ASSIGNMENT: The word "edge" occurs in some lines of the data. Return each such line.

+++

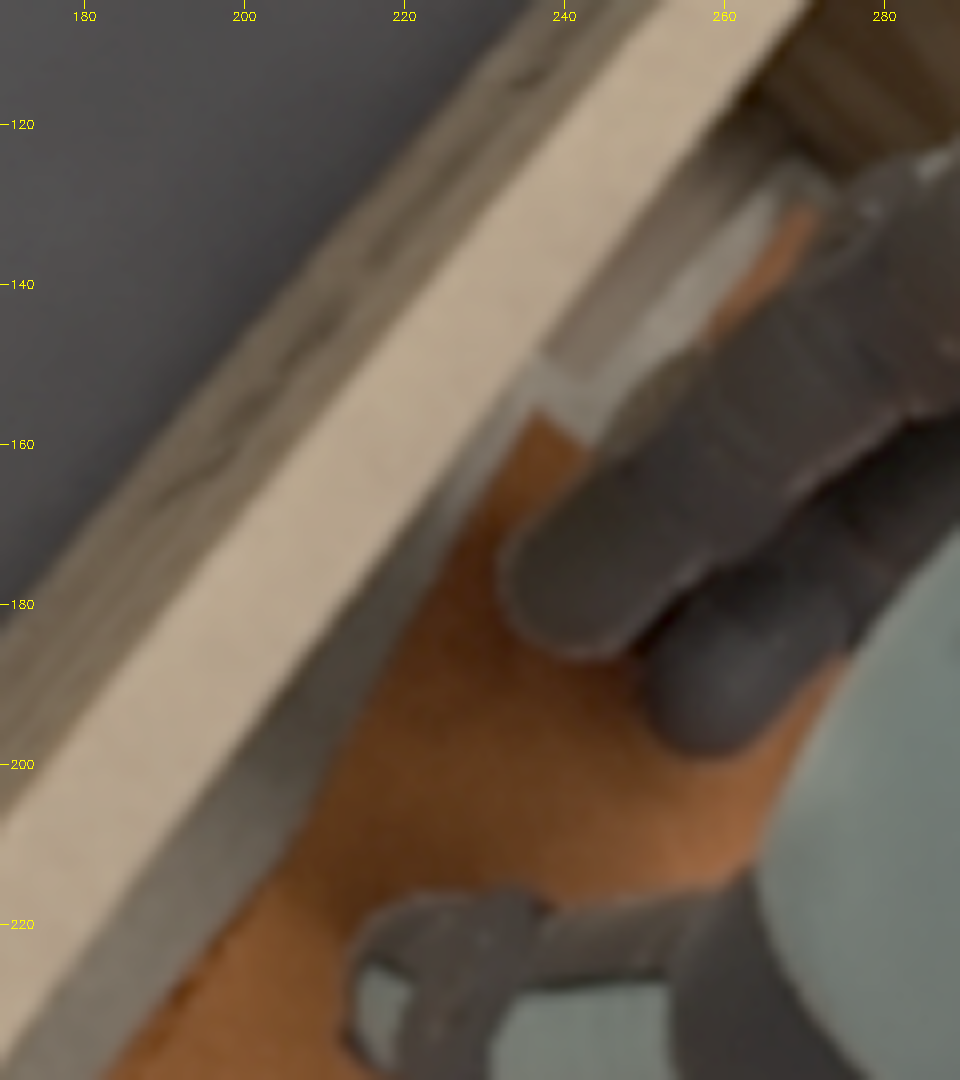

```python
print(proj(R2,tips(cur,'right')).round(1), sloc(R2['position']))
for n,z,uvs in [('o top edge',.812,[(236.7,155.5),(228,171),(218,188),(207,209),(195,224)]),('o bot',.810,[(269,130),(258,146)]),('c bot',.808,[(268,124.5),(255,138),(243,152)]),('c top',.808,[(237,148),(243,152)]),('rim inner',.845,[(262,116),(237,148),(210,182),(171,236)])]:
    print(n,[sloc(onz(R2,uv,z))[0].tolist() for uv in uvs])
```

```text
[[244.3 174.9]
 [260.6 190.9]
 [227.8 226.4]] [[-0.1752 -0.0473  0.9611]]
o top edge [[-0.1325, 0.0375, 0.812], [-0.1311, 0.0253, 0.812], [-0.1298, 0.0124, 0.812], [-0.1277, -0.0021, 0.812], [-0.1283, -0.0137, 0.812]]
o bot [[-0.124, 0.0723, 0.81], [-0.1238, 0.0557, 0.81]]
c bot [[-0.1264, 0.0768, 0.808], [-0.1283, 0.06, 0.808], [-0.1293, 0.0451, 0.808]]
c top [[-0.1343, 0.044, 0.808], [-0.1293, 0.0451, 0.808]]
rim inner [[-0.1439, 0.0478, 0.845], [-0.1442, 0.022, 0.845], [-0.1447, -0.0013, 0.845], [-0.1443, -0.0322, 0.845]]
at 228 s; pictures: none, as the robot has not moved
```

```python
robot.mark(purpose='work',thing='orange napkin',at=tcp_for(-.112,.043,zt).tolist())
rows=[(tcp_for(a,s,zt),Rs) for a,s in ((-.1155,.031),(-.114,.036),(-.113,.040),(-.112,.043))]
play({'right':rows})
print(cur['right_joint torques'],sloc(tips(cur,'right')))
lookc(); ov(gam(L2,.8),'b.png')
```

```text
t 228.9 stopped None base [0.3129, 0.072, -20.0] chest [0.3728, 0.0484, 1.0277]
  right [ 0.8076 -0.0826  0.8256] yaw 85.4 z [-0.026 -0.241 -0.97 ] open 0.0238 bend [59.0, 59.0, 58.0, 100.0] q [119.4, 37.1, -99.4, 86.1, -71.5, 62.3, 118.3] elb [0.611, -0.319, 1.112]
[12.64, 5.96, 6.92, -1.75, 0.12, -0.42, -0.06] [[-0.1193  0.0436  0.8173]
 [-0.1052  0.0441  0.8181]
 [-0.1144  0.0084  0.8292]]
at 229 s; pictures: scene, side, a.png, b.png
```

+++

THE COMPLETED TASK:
for n,z,uvs in [('o top edge',.812,[(236.7,155.5),(228,171),(218,188),(207,209),(195,224)]),('o bot',.810,[(269,130),(258,146)]),('c bot',.808,[(268,124.5),(255,138),(243,152)]),('c top',.808,[(237,148),(243,152)]),('rim inner',.845,[(262,116),(237,148),(210,182),(171,236)])]:
o top edge [[-0.1325, 0.0375, 0.812], [-0.1311, 0.0253, 0.812], [-0.1298, 0.0124, 0.812], [-0.1277, -0.0021, 0.812], [-0.1283, -0.0137, 0.812]]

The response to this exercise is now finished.